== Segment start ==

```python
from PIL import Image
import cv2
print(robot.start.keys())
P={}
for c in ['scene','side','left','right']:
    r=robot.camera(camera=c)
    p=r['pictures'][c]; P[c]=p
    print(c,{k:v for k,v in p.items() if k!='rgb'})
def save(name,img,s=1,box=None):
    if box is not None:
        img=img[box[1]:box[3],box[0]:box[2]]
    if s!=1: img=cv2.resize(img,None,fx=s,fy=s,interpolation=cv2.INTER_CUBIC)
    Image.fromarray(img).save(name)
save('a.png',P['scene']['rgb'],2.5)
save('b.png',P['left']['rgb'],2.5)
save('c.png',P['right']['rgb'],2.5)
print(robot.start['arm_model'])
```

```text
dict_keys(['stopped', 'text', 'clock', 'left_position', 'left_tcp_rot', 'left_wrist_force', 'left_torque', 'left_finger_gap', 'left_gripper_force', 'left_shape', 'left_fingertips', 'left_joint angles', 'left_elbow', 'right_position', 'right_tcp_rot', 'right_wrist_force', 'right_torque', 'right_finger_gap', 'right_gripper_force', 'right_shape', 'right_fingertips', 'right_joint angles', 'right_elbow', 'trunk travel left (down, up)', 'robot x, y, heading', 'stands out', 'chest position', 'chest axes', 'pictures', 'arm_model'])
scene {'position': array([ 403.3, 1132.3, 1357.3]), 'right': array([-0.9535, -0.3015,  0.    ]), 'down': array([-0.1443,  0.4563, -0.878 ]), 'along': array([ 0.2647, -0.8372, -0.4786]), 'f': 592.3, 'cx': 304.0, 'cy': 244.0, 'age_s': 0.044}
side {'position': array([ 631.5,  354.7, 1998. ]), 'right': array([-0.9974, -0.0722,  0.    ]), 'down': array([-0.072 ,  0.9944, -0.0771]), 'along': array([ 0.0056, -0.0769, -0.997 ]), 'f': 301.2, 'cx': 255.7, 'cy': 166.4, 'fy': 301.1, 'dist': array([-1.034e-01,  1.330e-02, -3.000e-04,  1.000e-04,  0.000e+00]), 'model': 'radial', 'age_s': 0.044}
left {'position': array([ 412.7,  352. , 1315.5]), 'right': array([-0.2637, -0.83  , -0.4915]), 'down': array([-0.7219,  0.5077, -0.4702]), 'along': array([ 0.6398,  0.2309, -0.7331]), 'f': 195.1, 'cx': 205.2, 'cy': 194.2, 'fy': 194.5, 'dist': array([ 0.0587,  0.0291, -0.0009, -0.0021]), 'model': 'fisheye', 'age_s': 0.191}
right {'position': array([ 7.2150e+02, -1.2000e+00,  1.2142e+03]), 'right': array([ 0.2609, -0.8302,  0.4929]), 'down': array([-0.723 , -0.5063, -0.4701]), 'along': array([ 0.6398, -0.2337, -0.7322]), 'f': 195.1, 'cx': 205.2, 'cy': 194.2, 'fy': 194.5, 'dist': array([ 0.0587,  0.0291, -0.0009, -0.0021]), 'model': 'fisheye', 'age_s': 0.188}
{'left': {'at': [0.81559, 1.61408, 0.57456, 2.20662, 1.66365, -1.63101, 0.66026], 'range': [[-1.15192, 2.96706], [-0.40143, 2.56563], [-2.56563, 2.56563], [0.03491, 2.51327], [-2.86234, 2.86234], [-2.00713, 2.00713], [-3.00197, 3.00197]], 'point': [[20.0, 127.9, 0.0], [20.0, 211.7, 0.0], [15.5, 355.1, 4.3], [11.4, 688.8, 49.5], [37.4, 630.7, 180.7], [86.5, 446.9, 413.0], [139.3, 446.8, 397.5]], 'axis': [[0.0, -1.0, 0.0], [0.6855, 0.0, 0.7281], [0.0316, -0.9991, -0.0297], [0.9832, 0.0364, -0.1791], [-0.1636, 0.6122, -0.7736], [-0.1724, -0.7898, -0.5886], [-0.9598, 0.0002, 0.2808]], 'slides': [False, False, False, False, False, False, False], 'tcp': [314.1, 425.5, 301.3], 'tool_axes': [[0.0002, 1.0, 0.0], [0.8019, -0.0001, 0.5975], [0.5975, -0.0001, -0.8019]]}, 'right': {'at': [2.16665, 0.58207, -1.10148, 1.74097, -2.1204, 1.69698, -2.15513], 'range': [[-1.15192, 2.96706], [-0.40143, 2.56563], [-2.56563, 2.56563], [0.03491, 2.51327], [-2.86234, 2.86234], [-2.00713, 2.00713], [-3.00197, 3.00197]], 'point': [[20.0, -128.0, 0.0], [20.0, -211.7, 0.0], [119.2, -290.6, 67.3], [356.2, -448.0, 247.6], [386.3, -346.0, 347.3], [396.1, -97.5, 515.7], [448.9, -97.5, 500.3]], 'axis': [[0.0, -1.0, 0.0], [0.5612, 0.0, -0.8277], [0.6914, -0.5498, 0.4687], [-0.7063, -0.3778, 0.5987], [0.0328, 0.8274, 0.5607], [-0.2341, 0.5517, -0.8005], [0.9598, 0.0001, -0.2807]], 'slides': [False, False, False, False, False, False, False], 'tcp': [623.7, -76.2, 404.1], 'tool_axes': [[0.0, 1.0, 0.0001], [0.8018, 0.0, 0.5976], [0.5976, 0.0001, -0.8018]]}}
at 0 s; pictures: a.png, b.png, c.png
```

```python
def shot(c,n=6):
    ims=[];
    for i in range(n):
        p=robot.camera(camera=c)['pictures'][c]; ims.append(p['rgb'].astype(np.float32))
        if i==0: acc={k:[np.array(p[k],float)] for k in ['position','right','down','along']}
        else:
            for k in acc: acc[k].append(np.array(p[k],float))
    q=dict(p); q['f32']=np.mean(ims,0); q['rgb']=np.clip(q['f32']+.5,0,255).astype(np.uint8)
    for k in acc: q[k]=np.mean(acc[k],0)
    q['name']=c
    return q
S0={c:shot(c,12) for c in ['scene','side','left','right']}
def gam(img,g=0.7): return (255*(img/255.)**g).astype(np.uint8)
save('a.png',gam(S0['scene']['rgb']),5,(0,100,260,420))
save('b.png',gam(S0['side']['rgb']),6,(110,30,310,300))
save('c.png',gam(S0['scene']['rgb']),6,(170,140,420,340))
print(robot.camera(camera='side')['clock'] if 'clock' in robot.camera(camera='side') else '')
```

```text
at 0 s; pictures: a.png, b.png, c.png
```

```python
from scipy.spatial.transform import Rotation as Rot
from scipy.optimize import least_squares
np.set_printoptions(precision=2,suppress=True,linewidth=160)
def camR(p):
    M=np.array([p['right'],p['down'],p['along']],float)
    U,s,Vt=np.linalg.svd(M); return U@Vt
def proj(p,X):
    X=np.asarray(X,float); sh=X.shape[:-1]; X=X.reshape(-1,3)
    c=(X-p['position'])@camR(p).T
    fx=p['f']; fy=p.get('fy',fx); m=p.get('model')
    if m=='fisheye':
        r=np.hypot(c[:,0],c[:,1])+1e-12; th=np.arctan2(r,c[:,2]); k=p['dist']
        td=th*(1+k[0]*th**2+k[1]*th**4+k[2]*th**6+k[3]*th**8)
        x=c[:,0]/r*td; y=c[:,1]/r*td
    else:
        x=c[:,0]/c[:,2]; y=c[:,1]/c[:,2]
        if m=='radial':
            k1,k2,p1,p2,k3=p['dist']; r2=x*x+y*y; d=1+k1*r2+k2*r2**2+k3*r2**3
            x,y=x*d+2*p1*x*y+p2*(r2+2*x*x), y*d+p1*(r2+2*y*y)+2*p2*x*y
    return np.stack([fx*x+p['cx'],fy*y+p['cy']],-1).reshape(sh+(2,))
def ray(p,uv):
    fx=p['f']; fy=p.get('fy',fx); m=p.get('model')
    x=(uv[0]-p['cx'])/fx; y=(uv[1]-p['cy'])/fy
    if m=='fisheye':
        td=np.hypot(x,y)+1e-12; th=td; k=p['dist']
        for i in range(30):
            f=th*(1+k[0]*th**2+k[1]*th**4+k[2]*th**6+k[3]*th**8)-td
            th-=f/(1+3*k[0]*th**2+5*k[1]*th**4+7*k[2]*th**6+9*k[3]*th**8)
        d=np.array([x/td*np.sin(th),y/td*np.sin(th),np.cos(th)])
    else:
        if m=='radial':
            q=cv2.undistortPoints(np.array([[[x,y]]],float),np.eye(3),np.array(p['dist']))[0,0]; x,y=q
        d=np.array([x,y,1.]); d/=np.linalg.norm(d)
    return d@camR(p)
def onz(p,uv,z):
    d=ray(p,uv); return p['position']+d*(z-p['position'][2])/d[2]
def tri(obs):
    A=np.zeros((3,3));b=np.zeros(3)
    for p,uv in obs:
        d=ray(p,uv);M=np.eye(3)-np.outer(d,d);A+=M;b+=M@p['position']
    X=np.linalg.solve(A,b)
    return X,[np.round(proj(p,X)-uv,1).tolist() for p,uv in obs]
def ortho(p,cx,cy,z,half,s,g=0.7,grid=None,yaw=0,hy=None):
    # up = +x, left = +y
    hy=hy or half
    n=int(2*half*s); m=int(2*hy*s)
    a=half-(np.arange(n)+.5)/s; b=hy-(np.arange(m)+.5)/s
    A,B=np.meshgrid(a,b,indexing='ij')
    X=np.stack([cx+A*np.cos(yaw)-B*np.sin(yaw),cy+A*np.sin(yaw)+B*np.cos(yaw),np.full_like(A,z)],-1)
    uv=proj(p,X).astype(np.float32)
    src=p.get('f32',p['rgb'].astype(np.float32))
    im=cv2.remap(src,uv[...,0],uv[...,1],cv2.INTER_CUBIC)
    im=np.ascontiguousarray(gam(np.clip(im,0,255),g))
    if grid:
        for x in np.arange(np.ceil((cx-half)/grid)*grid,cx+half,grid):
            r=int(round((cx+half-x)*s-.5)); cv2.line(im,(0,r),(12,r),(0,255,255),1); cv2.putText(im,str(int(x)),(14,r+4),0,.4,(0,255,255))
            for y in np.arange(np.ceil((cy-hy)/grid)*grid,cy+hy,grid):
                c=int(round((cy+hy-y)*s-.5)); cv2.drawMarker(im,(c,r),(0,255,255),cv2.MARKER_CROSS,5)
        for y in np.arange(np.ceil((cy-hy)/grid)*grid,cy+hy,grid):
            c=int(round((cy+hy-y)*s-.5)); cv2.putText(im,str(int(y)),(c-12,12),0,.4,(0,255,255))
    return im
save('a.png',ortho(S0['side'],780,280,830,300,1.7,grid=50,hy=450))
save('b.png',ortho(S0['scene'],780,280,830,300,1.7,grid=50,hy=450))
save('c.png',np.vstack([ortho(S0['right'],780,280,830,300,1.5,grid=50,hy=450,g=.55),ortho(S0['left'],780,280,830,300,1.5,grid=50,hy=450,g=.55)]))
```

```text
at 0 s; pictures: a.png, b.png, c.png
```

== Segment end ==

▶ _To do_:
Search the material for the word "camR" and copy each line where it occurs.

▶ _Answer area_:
def camR(p):
    c=(X-p['position'])@camR(p).T
    return d@camR(p)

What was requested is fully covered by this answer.